Bacówka podkreśla również, że z agresją ze strony uczestników „zabawy” spotkała się jeszcze na parkingu w Szczawniku, skąd ruszają kuligi. „Byliśmy świadkami ataku z rękoczynami włącznie. Agresywni, pijani mężczyźni zaatakowali w asyście swoich małżonek, opiekunów obozu narciarskiego dla dzieci, który się u nas właśnie rozpoczyna” – poinformowali przedstawiciele schroniska.
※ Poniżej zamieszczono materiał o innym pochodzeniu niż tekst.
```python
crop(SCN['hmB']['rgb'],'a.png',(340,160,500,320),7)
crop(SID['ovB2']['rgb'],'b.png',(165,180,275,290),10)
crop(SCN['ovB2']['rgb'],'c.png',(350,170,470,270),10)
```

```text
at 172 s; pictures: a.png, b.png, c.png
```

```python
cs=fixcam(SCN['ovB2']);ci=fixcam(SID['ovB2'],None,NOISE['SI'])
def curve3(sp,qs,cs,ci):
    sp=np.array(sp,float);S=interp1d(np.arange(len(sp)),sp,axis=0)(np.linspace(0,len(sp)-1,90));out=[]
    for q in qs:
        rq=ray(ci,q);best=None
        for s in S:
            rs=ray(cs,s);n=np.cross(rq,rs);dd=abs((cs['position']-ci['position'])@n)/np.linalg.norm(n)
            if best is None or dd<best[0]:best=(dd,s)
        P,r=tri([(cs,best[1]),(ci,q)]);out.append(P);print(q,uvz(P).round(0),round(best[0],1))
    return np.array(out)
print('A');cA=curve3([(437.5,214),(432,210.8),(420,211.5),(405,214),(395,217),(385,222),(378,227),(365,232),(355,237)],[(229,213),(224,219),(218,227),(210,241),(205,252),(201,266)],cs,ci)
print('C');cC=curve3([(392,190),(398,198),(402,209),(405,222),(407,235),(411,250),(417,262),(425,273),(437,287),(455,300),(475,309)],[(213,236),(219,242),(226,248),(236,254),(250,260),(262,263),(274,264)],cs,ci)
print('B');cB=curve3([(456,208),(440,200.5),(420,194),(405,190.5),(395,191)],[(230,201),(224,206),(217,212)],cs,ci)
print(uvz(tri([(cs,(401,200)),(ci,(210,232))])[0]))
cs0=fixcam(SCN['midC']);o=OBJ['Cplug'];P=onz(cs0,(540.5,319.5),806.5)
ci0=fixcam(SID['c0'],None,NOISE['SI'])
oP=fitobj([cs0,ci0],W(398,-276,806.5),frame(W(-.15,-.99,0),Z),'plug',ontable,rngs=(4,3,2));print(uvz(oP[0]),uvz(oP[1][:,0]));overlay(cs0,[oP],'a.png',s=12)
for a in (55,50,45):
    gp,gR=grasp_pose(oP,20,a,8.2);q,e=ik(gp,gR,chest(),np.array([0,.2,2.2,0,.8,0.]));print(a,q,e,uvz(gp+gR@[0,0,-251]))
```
We wpisie dodano, że powodem agresji było zwrócenie uwagi przez opiekunów, aby nie przeklinać przy dzieciach. „To tylko jeden „kuligowy dzień” spośród kilkudziesięciu w sezonie zimowym, obfitujących dodatkowo w dopalające się pod drzewami pochodnie na drodze ze Szczawnika, puszczane petardy i hałaśliwą muzykę, różną z kilku głośników jednocześnie” – zaznaczyli pracownicy bacówki.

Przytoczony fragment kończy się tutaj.